0 Scheikunde
Paragraaf 1
Een zout is opgebouwd uit negatieve en positieve ionen
Positieve = Metaal-ion
Negatieve = Enkelvoudig niet metaal-ion / samengesteld-ion
Alle zouten zijn bij kamertemperatuur vaste stoffen
- Natriumchloride = Keukenzout
- Natriumcarbonaat = Soda
Voorbeelden zouten:
- Soda
- Kalk
- Cement
Kalk & Cement worden gemaakt uit kalksteen
Kalksteen bestaat voornamelijk uit calciumcarbonaat
Bij het oplossen van een zout in water verdwijnt de binding tussen de ionen, de ionen zitten niet meer vast, maar bewegen vrij tussen de watermoleculen.

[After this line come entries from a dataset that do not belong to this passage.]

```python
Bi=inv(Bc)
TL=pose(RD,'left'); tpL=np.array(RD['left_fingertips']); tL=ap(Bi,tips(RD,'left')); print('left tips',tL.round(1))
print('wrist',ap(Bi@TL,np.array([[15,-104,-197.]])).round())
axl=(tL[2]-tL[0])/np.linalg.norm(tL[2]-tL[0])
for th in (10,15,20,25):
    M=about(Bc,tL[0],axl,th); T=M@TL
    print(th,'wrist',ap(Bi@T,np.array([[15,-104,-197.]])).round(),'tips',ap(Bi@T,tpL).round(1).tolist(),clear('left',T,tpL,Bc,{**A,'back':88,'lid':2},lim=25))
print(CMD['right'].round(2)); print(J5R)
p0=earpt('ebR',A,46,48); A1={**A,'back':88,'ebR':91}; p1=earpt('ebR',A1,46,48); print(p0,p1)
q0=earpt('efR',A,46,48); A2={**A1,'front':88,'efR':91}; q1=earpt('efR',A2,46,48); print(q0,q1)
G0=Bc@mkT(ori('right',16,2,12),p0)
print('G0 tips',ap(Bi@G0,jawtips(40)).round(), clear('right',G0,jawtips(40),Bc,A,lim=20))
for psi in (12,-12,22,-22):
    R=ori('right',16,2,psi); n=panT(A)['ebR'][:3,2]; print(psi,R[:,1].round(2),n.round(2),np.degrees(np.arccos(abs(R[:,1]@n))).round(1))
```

Opgeloste zouten zijn altijd in volledige ionen gesplitst
Indampen zouten:
- Watermoleculen rond de ionen verdwijnen
- Positieve & negatieve ionen trekken elkaar aan
- Ionen vormen weer een vaste stof ( zout )
Alle kaliumzouten, natrium- en ammoniumzouten zijn goed oplosbaar in water. Ook alle zouten met nitraten zijn goed oplosbaar in water.
Paragraaf 2
Als twee zoutoplossingen bij elkaar worden gevoegd, kunnen er twee dingen gebeuren
1. Er ontstaat een troebeling
Er ontstaat dus een suspensie door dat er een slecht oplosbaar zout ontstaat, Na enige tijd ontstaat er een neerslag. Een neerslag is een vast zout dat naar de bodem zakt. Alleen als er neerslag ontstaat kan er een reactievergelijking opgesteld worden.

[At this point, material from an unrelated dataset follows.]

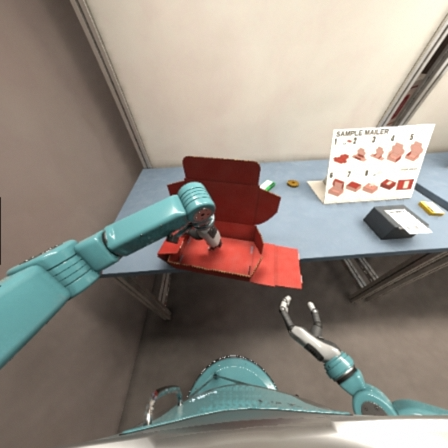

2. Na het bij elkaar voegen van de zoutoplossingen blijft het geheel helder. Geen neerslag omdat er geen reactie plaatsvind. Alle aanwezige ionen blijven naast elkaar in de oplossing
Wanneer je twee zoutoplossingen bij elkaar voegt, ga je altijd als volgt te werk:
1. Om te bepalen welke stof er ontstaat maak je eerst een kleine oplosbaarheidstabel met ionen die aanwezig zijn:
- Je noteert de positieve ionen onder elkaar
- De negatieve ionen naast elkaar
2. Vul de oplosbaarheidstabel in met S/G
Je kunt nu bepalen of er een reactie heeft plaatsgevonden. Reactie = Punt 3
Geen reactie = Klaar
3. Noteer schematisch welke ionen voor de proef aanwezig waren. Dan wordt de kloppende reactievergelijking opgesteld. Noteer uit eindelijk welke deeltjes er aan het eind van de proef aanwezig zijn.
S = Neerslag
G = Helder
Paragraaf 3
Bariumsulfaat ( Bariumpap )
- Contrastmiddel bij het maken van röntgenfoto’s
Opgebouwd uit:
- Ba 2+ ionen
- SO4 ²-
Zouten met ionen zijn altijd goed oplosbaar
Paragraaf 4
Vooral de zware ionen:
- Kwik
- Lood
- Cadmium
- Fosfaat-ionen
Zijn zeer schadelijk voor het milieu
Deze ionen kunnen verwijderd worden door gebruik te maken van een neerslagreactie
Je kunt aan het afvalwater een zoutoplossing toevoegen die met de lood-ionen een slecht oplosbaar zout vormen.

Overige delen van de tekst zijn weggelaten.